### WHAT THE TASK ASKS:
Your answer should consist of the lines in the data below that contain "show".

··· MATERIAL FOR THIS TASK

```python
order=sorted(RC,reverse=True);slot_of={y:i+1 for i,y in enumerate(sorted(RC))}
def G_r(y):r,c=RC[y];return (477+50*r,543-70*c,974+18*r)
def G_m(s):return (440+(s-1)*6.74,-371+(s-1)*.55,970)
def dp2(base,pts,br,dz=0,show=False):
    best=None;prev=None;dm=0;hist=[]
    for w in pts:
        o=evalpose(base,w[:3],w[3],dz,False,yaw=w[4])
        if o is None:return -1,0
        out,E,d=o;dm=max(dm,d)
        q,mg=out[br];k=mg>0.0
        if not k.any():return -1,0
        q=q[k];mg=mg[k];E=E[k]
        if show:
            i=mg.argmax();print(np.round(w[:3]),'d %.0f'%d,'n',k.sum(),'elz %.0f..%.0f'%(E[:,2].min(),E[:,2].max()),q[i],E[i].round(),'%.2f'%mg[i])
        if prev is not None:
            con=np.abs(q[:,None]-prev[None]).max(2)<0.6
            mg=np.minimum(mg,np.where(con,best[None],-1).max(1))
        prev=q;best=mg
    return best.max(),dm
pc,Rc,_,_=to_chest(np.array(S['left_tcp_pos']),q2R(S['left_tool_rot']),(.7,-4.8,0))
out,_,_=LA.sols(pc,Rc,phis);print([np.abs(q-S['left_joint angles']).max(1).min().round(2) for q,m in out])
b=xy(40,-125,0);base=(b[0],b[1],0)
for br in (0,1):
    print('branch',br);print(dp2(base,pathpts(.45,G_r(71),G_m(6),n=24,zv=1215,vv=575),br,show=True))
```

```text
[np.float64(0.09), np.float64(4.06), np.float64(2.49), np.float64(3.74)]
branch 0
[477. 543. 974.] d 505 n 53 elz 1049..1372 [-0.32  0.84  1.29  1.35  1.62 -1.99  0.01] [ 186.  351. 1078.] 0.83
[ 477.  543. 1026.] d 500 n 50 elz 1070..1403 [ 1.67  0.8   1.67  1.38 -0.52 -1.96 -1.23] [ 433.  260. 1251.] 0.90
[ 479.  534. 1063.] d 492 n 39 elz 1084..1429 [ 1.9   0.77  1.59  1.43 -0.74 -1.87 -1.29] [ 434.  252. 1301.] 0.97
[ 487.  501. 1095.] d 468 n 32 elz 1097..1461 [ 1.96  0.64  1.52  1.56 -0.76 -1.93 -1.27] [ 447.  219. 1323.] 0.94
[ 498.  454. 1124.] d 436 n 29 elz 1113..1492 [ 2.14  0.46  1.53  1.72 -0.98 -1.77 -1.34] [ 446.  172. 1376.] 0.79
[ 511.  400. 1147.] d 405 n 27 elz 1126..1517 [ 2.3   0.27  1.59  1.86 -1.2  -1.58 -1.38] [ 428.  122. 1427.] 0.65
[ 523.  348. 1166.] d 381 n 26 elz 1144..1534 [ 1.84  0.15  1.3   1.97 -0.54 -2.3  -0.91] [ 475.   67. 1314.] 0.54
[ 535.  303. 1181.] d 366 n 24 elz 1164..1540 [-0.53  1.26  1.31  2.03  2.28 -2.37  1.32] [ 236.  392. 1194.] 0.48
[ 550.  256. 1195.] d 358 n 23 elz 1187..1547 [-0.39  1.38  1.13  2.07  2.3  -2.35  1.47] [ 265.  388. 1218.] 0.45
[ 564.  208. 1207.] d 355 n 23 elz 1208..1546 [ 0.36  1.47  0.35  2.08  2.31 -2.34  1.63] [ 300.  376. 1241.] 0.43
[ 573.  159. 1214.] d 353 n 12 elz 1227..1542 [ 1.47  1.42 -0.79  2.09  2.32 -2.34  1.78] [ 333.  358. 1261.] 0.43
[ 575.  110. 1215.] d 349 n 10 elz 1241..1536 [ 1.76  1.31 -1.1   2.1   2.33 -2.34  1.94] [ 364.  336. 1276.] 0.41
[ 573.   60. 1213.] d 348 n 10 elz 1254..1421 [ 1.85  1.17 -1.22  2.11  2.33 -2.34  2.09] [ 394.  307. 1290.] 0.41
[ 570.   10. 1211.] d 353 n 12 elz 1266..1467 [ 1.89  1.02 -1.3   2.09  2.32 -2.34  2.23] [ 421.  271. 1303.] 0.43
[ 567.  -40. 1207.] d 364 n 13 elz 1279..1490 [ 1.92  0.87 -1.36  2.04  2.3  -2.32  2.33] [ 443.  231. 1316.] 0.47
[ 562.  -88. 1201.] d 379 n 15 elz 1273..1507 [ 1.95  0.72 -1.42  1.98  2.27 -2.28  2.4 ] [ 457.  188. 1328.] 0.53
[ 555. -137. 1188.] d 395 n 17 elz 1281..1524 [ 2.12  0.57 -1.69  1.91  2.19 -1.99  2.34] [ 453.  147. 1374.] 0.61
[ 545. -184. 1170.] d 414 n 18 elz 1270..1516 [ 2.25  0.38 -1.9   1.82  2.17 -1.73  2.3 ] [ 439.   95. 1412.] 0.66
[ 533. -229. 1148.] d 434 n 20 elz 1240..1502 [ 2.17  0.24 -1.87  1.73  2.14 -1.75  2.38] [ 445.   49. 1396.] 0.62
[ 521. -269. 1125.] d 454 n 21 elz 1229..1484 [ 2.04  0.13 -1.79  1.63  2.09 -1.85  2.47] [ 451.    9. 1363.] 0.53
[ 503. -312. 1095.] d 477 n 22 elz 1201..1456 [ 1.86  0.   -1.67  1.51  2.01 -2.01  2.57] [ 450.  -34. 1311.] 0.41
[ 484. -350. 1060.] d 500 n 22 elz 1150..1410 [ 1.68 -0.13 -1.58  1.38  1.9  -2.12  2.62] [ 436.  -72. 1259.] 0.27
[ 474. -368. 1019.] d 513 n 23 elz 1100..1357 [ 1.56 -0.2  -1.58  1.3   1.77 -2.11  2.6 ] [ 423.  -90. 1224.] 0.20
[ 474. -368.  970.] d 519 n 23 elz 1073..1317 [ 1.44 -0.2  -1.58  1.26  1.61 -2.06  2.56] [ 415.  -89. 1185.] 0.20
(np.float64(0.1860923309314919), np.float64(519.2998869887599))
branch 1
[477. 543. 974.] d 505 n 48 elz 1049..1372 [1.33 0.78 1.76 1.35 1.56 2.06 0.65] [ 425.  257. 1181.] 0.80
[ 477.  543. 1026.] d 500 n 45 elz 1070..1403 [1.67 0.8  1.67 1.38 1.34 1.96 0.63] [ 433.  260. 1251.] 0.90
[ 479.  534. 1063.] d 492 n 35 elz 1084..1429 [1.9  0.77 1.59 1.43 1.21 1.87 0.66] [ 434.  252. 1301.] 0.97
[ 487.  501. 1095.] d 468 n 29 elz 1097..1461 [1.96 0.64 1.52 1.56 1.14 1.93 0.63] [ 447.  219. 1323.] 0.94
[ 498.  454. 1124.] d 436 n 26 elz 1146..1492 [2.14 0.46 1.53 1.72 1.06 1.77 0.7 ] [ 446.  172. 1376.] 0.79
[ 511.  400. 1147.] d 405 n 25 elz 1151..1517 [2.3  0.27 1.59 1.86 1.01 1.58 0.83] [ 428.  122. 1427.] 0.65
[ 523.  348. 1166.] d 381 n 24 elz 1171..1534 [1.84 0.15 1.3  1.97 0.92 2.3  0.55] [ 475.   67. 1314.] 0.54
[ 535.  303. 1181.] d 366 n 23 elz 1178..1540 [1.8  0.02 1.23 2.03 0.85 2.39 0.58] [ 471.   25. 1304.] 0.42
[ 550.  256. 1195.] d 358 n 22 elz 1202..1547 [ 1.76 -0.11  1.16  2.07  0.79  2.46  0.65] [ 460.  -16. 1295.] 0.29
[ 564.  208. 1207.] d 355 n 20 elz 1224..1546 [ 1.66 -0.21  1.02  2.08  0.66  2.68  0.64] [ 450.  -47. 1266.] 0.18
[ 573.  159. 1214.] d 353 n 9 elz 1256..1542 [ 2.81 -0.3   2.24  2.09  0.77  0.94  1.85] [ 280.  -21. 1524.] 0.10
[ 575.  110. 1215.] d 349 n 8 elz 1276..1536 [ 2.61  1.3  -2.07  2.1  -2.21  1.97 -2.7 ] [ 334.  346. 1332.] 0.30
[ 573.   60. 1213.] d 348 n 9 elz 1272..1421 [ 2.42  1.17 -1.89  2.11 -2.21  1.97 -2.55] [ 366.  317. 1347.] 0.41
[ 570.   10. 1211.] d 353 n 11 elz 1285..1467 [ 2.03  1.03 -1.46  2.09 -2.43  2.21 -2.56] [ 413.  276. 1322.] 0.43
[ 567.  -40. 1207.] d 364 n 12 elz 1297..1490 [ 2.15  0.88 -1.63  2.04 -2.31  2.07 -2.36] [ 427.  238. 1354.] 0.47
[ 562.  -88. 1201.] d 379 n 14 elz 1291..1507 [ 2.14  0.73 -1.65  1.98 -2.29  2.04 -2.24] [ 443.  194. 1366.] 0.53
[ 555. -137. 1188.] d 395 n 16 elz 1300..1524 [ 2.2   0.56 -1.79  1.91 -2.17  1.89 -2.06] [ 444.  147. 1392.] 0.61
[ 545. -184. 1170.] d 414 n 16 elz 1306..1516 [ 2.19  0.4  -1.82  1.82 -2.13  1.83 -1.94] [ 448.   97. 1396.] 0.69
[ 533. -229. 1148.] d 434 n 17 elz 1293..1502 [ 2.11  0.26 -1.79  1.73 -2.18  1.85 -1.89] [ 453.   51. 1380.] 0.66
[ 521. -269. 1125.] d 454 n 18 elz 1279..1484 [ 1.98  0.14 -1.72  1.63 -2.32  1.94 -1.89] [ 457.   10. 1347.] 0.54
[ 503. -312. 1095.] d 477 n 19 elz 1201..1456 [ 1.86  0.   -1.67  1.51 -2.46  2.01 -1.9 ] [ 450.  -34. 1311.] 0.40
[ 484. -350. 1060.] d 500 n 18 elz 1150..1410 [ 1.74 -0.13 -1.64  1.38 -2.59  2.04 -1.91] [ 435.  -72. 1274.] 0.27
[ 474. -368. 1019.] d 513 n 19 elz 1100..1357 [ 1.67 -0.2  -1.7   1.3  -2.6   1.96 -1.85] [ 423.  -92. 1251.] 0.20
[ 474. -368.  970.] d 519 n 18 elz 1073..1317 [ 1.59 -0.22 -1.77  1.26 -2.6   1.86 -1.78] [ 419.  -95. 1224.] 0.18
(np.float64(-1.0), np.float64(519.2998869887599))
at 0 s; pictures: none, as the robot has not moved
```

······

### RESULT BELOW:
def dp2(base,pts,br,dz=0,show=False):
        if show:
    print('branch',br);print(dp2(base,pathpts(.45,G_r(71),G_m(6),n=24,zv=1215,vv=575),br,show=True))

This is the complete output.